Para Vilela, "como a própria produção local depende da natureza, e no semi-árido as chuvas estão acabando, só choverá mais no máximo o mês de março e um pouco talvez em abril, não é possível sequer produzir culturas de ciclo curto, como é o caso do feijão". Daí que o incentivo à produção local até o próximo "inverno" (período de chuvas, que vai de dezembro a março) fique limitada.

Produção perdida
Segundo José Antônio Marengo, pesquisador do Inpe (Instituto Nacional de Pesquisas Espaciais), "modelos apontam para deficiência de chuva" em 2003, o que mantém a situação de 2001 e 2002. Tudo somado, ele diz, "teria que ter bastante chuva para os solos se recuperarem".
O diagnóstico é compartilhado por quem conhece a região. Gilberto José de Souza, 34, é professor primário pela manhã e agricultor à tarde, além de membro do comitê gestor do Fome Zero em Acauã. Casado com Leusa e pai de Jeanderson, se diz privilegiado por ter pai e mãe vivos e aposentados, cada um recebendo um salário mínimo do INSS.
Souza diz que, por causa da seca, "a produção está quase toda perdida". Dividindo uma plantação de 5 hectares de milho com o pai, diz que "em ano bom" tira 100 sacos. Ano passado colheu 15. "Esse ano está pior", conclui. Os R$ 50 do Fome Zero, de cuja gestão participa, são para ele "uma coisa paliativa".
Em Guaribas, José da Silveira Bastos, o Zuza, 52, também agricultor e membro do comitê do programa lá, diz que "a seca foi grande; muita coisa foi perdida".
Zuza afirma que a maioria dos beneficiados em Guaribas gasta os R$ 50 com arroz, que vem segundo ele do Maranhão, e óleo em lata.
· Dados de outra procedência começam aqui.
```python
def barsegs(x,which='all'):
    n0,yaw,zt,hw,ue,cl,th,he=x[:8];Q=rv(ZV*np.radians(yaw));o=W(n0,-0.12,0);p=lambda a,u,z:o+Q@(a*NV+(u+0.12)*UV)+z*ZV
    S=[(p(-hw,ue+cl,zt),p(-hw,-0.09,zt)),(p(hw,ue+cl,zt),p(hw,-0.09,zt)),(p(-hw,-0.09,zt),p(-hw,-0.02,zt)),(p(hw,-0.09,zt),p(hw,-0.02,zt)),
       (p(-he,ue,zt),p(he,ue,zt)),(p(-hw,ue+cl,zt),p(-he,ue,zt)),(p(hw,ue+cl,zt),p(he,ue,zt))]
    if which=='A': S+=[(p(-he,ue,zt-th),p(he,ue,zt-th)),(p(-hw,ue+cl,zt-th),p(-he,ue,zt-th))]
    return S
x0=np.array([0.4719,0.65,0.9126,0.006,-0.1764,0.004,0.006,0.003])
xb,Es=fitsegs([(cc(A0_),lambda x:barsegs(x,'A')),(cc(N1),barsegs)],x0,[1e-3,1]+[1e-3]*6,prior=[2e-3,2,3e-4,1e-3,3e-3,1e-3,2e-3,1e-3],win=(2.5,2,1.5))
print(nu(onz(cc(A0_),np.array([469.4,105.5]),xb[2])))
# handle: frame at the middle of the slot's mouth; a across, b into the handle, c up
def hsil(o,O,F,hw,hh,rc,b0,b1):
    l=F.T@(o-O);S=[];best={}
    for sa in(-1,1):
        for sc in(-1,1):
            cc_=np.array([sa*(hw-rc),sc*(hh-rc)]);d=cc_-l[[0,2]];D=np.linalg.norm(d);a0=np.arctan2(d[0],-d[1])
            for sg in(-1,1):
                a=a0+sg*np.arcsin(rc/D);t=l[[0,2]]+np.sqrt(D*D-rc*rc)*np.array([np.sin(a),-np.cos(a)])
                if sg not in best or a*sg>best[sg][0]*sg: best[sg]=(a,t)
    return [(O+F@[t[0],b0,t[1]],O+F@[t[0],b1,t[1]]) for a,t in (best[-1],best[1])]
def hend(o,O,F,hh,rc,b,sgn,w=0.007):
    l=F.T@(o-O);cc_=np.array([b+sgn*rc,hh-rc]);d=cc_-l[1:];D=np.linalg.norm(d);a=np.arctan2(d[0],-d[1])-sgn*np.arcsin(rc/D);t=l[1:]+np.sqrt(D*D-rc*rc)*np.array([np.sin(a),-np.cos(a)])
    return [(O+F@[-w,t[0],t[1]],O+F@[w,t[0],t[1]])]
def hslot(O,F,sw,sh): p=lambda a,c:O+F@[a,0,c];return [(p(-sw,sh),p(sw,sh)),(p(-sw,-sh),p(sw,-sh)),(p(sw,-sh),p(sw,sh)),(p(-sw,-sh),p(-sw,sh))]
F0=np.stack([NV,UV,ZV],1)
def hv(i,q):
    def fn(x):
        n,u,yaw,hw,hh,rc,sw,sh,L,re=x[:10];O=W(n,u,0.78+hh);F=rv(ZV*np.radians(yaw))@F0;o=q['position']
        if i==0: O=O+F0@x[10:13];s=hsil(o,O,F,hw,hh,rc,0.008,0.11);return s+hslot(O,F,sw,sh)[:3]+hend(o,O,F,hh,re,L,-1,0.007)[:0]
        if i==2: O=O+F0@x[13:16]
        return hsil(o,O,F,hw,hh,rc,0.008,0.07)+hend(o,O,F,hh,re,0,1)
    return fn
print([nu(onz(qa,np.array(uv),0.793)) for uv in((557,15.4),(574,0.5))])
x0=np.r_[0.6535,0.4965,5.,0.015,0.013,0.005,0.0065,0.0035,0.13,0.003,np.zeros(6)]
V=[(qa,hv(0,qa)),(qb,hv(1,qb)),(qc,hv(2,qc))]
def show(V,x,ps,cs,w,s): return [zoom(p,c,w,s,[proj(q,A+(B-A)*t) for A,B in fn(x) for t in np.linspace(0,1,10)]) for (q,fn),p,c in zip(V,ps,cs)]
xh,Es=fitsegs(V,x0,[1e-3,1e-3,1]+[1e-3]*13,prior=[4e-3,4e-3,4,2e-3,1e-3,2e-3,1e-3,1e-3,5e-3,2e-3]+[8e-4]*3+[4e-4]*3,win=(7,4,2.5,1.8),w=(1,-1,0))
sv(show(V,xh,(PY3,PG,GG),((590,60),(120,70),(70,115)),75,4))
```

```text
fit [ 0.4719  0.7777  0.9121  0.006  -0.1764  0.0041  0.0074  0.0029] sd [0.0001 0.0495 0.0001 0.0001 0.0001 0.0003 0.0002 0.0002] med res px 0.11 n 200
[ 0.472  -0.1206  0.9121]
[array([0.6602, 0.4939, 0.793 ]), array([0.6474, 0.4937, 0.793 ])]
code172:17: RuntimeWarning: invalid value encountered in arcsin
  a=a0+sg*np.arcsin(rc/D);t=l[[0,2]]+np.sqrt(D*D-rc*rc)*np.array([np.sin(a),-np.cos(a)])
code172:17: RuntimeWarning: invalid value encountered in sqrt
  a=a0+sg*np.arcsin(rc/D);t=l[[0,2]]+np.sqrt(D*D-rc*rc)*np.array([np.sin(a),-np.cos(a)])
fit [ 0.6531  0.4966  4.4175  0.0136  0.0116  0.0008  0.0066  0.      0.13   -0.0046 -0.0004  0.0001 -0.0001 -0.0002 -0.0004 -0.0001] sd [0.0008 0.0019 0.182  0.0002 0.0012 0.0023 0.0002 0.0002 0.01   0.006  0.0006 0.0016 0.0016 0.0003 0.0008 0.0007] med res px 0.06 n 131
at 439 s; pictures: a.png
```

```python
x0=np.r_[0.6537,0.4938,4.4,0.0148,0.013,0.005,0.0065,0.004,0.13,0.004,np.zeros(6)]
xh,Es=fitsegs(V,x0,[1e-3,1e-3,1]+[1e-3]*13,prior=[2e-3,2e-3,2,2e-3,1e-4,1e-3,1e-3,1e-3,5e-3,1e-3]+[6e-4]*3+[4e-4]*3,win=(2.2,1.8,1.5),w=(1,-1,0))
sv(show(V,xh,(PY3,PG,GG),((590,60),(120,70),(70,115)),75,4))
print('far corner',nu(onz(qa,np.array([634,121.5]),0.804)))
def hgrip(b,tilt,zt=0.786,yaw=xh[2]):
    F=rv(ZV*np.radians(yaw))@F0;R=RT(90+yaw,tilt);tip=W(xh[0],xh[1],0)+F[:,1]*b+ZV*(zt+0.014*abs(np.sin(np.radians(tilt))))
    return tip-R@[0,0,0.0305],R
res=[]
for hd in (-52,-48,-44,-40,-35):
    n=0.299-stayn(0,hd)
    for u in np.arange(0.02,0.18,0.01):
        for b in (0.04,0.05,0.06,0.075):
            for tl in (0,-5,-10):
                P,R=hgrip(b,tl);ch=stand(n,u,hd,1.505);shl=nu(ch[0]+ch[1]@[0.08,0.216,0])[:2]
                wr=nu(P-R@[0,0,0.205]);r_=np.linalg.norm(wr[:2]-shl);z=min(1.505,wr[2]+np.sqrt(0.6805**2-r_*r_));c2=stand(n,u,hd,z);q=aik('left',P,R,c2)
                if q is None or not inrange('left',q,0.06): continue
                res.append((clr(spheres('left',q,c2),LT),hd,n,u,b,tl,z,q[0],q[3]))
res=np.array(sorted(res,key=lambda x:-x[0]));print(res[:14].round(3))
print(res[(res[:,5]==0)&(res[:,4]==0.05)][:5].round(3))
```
Souza diz que, em Acauã também, o gasto é principalmente com arroz.
O pesquisador Augusto Gameiro diz que os R$ 50 distribuídos pelo Fome Zero são "a melhor medida emergencial". Mas diz que há um problema nas pretensões de estímulo à economia local. "Você vai dar R$ 50 para uma família lá, eles vão comprar de onde? Pode ser que seja mais barato comprar o arroz daqui que o de lá. Será que esses R$ 50 vão estimular a produção local? Você tem uma certa inelasticidade na oferta de produtos agrícolas. De curto prazo, é impossível. No longo prazo, até pode ter alguma influência."